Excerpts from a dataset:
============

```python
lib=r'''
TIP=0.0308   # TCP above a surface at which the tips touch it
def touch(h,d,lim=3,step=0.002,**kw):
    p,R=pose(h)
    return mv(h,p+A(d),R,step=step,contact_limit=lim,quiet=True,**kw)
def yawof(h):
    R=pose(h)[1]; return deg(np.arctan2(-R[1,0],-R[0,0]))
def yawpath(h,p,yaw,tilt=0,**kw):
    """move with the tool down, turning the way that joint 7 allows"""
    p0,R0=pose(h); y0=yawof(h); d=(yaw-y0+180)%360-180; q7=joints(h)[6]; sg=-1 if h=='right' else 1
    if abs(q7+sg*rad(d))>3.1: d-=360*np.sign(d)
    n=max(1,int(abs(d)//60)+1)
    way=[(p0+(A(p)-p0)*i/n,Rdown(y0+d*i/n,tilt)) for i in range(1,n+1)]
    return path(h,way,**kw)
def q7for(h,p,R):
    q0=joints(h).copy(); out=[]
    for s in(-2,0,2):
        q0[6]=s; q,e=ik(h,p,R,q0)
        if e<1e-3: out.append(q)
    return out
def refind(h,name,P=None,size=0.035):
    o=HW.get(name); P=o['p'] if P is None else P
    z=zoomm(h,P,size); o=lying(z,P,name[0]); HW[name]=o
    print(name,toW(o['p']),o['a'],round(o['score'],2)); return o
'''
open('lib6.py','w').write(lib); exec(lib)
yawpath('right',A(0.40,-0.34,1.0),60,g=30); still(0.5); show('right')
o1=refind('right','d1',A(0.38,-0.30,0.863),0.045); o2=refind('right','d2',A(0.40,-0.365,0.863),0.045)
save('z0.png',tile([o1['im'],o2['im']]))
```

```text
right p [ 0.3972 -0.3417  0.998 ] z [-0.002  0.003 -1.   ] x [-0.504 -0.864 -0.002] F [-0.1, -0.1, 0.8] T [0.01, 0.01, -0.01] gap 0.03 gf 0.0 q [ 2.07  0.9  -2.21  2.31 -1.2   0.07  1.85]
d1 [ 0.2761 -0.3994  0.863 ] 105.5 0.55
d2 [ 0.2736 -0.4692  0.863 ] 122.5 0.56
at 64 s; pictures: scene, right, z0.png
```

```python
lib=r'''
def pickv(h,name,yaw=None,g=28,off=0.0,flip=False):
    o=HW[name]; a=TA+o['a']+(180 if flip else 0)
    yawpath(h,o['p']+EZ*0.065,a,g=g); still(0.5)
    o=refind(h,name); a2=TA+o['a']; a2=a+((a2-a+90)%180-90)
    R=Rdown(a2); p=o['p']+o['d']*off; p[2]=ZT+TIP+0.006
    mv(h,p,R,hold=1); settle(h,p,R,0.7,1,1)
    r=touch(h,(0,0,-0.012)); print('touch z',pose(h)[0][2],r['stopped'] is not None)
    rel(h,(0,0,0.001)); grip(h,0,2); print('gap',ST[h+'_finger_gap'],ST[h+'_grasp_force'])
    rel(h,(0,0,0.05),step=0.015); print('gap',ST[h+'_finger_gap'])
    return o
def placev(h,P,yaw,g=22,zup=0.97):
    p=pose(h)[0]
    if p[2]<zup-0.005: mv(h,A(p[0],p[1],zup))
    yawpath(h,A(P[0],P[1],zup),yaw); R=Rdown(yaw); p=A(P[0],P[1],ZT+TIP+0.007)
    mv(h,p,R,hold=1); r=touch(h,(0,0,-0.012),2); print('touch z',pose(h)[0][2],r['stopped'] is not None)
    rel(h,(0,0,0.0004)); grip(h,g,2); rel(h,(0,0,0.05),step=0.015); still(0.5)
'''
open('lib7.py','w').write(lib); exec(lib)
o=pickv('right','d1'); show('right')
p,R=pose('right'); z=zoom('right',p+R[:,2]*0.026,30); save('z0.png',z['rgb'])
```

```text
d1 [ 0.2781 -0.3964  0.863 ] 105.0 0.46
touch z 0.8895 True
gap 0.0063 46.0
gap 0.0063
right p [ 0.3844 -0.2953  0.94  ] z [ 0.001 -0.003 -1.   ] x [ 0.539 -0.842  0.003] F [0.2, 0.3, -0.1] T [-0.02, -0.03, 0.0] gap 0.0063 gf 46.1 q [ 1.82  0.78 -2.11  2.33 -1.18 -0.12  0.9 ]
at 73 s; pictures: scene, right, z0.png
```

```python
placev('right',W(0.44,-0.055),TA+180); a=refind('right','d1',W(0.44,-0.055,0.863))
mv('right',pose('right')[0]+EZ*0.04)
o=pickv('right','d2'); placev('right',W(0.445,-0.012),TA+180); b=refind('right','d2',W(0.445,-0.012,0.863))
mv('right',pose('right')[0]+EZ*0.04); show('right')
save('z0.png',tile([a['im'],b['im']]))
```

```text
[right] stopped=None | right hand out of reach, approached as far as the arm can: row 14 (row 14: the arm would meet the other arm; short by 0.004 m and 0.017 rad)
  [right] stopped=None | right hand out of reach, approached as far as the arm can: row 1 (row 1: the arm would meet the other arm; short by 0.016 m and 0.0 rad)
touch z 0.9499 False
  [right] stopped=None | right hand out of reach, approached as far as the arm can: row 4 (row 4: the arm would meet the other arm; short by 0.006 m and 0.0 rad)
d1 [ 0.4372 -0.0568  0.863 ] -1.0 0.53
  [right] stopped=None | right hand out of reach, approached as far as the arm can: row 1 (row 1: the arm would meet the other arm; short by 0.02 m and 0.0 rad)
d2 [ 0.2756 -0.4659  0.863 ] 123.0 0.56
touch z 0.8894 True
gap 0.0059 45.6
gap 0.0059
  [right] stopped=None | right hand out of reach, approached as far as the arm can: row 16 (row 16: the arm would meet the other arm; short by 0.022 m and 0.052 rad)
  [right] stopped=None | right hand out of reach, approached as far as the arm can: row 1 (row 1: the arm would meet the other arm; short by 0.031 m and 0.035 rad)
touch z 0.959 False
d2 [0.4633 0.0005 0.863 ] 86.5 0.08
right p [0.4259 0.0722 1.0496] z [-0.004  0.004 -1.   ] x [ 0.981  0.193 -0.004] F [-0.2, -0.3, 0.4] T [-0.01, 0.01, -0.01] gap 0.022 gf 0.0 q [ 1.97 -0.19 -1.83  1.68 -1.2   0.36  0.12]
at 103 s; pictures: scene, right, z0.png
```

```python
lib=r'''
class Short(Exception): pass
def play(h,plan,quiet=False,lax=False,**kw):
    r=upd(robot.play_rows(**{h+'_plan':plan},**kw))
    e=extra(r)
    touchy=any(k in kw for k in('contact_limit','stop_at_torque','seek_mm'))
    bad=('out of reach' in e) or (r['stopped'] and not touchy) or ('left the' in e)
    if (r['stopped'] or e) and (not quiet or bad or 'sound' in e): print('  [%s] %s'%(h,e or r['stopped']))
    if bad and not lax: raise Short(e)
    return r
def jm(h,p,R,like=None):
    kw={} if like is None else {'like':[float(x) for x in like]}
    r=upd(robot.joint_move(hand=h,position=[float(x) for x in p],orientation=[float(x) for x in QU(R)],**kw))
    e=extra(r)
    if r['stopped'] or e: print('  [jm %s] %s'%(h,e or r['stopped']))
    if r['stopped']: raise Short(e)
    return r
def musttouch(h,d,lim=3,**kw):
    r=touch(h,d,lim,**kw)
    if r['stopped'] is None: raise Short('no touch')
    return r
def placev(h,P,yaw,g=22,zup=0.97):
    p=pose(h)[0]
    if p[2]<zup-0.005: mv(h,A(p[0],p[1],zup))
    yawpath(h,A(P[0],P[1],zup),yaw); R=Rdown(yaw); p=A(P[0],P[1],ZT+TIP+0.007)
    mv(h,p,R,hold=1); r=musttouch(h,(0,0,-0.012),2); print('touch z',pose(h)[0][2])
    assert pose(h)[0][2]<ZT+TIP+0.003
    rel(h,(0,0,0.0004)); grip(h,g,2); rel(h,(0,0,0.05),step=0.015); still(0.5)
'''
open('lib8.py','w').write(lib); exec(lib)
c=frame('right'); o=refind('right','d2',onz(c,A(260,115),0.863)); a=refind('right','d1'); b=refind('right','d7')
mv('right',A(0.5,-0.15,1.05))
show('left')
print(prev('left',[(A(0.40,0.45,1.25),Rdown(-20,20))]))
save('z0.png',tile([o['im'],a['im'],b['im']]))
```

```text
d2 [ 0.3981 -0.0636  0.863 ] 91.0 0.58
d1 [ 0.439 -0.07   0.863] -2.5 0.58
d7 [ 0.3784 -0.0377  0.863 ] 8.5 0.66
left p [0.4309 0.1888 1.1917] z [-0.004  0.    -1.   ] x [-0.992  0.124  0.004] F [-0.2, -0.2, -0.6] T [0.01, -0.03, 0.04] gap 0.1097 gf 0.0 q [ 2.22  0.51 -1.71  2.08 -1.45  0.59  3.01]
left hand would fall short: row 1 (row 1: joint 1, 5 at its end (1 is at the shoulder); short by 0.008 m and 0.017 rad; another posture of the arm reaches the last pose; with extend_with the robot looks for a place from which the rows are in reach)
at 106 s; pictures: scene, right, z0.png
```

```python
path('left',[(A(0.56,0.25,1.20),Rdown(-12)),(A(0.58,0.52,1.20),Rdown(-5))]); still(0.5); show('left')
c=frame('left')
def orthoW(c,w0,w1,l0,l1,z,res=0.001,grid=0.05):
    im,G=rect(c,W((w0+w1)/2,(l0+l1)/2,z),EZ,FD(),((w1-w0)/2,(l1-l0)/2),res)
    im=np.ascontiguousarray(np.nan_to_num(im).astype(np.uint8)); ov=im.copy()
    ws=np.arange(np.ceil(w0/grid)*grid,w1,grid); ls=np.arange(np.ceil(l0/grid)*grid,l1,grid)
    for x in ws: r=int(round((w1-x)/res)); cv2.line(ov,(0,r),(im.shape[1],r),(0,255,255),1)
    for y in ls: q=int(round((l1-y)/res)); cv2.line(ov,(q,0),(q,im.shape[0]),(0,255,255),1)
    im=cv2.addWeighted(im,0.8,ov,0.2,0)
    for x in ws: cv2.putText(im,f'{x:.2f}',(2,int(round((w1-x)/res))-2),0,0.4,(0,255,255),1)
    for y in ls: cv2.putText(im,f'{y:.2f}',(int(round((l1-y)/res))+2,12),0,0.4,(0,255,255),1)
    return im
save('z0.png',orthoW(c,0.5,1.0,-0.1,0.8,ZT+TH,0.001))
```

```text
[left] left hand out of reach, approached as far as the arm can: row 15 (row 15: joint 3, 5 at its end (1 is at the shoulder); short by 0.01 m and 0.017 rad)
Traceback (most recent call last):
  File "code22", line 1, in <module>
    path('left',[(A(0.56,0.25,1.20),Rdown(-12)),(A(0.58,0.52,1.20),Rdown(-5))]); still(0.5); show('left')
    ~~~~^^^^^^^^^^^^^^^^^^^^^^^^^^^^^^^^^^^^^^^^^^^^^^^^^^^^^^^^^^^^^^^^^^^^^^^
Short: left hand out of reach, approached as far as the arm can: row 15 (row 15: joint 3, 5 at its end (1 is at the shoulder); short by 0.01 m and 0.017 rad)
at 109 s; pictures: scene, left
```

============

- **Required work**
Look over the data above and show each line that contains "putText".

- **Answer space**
    for x in ws: cv2.putText(im,f'{x:.2f}',(2,int(round((w1-x)/res))-2),0,0.4,(0,255,255),1)
    for y in ls: cv2.putText(im,f'{y:.2f}',(int(round((l1-y)/res))+2,12),0,0.4,(0,255,255),1)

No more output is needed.